The Emergency Artlab’s ’64 Samples’: controlling the seduction of technology

metadata

author: Dave Everitt
author: Mike Quantrill
created: 16:19 23may2015
modified: 09:13 26may2015 keywords: uncertainty, collaboration, mapping, data, privacy

key

  • [n] footnotes are numbered
  • {stuff} to be done
  • word count about 1500 of the 2000 WITHOUT images, so little space left

Abstract

The Emergency Artlab (e-artlab [1]) emerged within the infrastructure of a research project investigating computer support for creativity, involving a survey of artists using digital technology internationally and a series of artist-in-residence studies conducted with UK-based artists (COSTART [2]). In 1999 Dave Everitt and Mike Quantrill formed the e-artlab as an outlet for their experimental work under COSTART, and involved other artists and collaborators as needed or as opportunities were taken up. The idea was to take collaborative practice-based research in art and computing into the public arena with minimal lead time and with direct participation from audiences. This article covers the background behind the creation of the first public project - '64 Samples' - created and performed over the space of around 3 days with two sound artists (Pip Greasley [3] and Matt Rogalsky [4]), and performed as the Arts Council of England commissioned work at 'Wired and Dangerous' Digital Arts Conference, Leicester UK in 2000.

Background, environment and 'necessary uncertainty'

We began to work together under the COSTART project, which was designed to foster collaboration in an art-science-technology environment. Initially this was a skill share in which Mike would write code and Dave add sound parts, both of us building on an existing practice: Mike as a programmer and artist interested in the process of drawing, while Dave was looking for a technical collaborator to extend his work on a heartbeat-driven mathematical artwork. Our first collaboration involved an infra-red sensor grid that mapped human movement over time, but investigations rapidly expanded into other areas and became intimately bound up with the available technologies, as mentioned in the COSTART interim report:

They worked in collaboration to explore the sensor space. Everitt’s input was to be development of sound.
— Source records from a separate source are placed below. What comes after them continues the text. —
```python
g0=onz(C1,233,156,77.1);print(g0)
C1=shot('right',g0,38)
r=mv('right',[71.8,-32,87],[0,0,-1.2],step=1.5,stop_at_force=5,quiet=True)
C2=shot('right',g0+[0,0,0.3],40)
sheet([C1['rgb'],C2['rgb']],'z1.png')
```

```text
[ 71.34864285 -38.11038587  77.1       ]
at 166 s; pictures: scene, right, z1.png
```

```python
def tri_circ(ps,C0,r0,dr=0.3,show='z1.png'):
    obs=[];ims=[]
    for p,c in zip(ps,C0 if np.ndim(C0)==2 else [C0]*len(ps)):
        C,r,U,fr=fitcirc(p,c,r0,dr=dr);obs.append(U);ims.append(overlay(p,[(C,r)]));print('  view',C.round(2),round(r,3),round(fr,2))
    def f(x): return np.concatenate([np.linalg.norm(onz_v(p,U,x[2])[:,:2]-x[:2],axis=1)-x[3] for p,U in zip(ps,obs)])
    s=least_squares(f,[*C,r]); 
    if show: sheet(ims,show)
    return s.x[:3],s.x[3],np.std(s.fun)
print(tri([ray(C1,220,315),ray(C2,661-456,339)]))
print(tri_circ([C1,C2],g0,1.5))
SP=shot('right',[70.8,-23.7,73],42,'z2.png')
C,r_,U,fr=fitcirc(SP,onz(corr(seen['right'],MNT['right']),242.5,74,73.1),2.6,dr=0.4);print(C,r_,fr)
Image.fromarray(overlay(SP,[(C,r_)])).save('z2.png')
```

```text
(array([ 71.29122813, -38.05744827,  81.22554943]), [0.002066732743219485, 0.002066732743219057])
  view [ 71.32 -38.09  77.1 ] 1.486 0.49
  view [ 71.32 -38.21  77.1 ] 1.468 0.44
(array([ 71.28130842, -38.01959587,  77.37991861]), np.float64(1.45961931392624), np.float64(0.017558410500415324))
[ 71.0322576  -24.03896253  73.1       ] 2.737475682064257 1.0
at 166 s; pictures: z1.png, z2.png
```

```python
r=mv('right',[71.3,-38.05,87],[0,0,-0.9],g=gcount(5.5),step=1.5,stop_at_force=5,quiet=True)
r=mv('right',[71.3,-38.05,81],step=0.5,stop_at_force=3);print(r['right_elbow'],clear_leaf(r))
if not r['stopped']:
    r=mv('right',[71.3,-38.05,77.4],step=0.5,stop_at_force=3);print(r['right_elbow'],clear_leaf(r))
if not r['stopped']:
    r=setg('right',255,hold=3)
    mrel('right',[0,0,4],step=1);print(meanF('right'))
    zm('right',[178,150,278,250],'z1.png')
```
However it quickly became apparent that use of the space involved a much wider collaboration than first envisaged and they ended up working closely together on all aspects of the work during their residency together.

it was both surprising and pleasing that the collaboration... seemed to mirror the struggle to find ways of working with this integrated environment. Much time was spent trying to define the unique properties of the space and at the same time MQ and DE were trying to define their roles and common interests. [...] answers from either one provided insights to the other. [5]

We had clear notions about what was important in our work, but no ontology with which to define it. However, two key themes came together in a complex mingling of ideas: the mapping of human activity without an explicit or visible computer interface, and the issue of harvesting personal data in the public realm.